The surface condition is one of the addressed factors that affects the LBE corrosion behavior (Gong et al., 2022). Discrepancies of liquid metal corrosion behavior of steels under different surface conditions were reported. Doubková et al. (2008) observed a different corrosion resistance for T91 steel specimens with ground and passivated surfaces in the same LBE environment. Tsisar et al. (2018) investigated effect of structure state and surface finishing of austenitic 1.4970 (15-15 Ti) steel on the corrosion under flowing oxygen-containing LBE condition, and they found out that specimens with polished surfaces were less resistant to dissolution corrosion. Ilinc̆ev et al. (2004) carried out corrosion/oxidation behavior studies of 304 and 316 Austenitic steel in LBE with different oxygen concentrations, differences of corrosion rates were reported between specimens with ground, passivated, and as-produced surfaces. Thus, it is reasonable to consider that surface roughness, which could represent the surface condition, plays an important role in corrosion/oxidation behavior of steel in LBE.
The effect of surface roughness on mass transfer behavior has been investigated under different Reynolds numbers and Schmidt numbers. Mass transfer on various roughened surfaces including V-shaped grooves (Dawson and Trass, 1972; Tantirige and Trass, 1984; Grifoll et al., 1986; Zhao and Trass, 1997), erosion-corrosion roughness (Postlethwaite and Lotz, 1988), sandpaper-roughness (Lolja, 2005) and square ribs (Berger and Hau, 1979) have been studied by applying electrochemical method (Selman and Tobias, 1978). Equations of Sherwood number, Reynolds number and Schmidt number were proposed. Dimensionless wall roughness was considered as a factor enhancing the mass transfer. Recently, researchers investigated mass transfer enhancement on sinusoidal wavy wall, in which a plaster dissolution method was applied to measure the mass transfer coefficient (Fujisawa et al., 2017, 2020; Yamagata and Fujisawa, 2021). Meanwhile, CFD studies of roughness effect on mass transfer by using low Reynolds number (LRN) models are reported as well. Mass transfer behavior on a sinusoidal wavy wall was simulated and compared with the experimental results by Yamagata and Fujisawa (2021) and Fujisawa et al. (2017, 2020), respectively.
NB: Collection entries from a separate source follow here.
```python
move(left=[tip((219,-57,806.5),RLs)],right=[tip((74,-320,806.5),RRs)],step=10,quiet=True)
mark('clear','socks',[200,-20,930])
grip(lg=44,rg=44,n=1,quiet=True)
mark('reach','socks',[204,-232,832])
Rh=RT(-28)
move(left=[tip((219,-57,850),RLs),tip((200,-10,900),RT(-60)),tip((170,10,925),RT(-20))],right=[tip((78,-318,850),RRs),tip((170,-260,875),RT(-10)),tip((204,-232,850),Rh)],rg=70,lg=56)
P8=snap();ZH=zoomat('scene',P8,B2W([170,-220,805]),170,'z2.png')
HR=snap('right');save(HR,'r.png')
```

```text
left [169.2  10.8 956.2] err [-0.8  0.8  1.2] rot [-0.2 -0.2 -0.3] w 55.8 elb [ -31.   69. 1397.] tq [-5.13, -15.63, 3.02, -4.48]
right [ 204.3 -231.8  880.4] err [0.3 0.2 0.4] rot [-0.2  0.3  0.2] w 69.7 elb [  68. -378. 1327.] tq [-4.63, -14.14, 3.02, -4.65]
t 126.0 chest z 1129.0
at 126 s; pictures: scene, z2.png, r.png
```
Lari et al. (2013) investigated the mass transfer behavior on d-type rough wall under high Schmidt number by applying a LRN k-ε model, they concluded that mass transfer could be either enhanced or weakened by the roughness.
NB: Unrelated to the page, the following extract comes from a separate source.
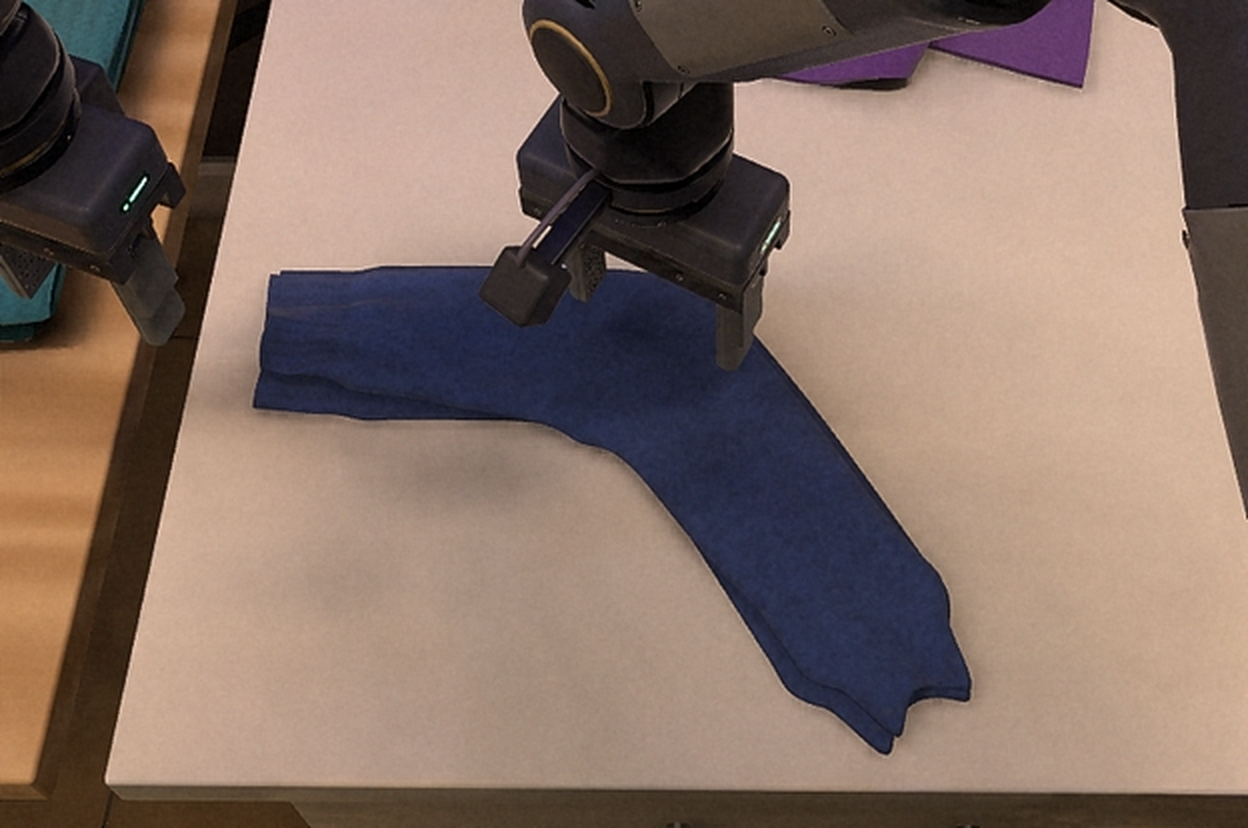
Mass transfer of elements in LBE is a crucial phenomenon in steel corrosion process. Due to the technical difficulties in experimental measurement, the CFD investigation is considered as a highly effective way. Zhang et al. (2021) used Ansys FLUENT code to simulate oxygen mass transfer for a packed bed of PbO spheres in flowing LBE in the CRAFT experiment. Ito and Sakai (2004) evaluated the oxygen concentration controllability in a LBE-cooled natural-circulation reactor using COCOA code. Feng et al. (2021) proposed a coupling method between the oxidation model and Ansys CFX code to simulate the oxidation reaction in fuel assemblies under flowing LBE. Marino et al. (2018) investigated the oxygen concentration profiles through the 19-pin scaled fuel assembly of MYRRHA reactor core with Ansys CFX tool and identified the regions which are prone to LBE corrosion. The investigation of oxygen transfer in LBE is necessary in environment of high oxygen concentration, while in environment of low oxygen concentration, the study of iron transfer is crucial when dissolution of iron occurs at the interface of structural steel and LBE. Investigation on iron mass transfer in dissolution corrosion under different surface states of steel, could provide considerable values for evaluation of dissolution damage of LBE to steel, like corrosion rate. However, to the best of the authors’ knowledge, CFD investigation of iron transfer behavior under LBE flow condition is limited, especially transfer from roughened wall to bulk LBE. By using STAR-CD code to simulate the mass transfer behavior of dissolved iron, Wan and Saito (2018) evaluated the corrosion rate of 316L steel in LBE and compared with experimental data. More numerical investigations on iron transfer in LBE are required for the further analysis and model development of iron dissolution. Although experimental investigation has always been the main approach in the research of steel corrosion behavior in LBE, the CFD approach is thought to be an effective way to analyze the local mass transfer phenomenon on roughened walls and is able to provide considerable values for further development of corrosion/dissolution model of steel in LBE.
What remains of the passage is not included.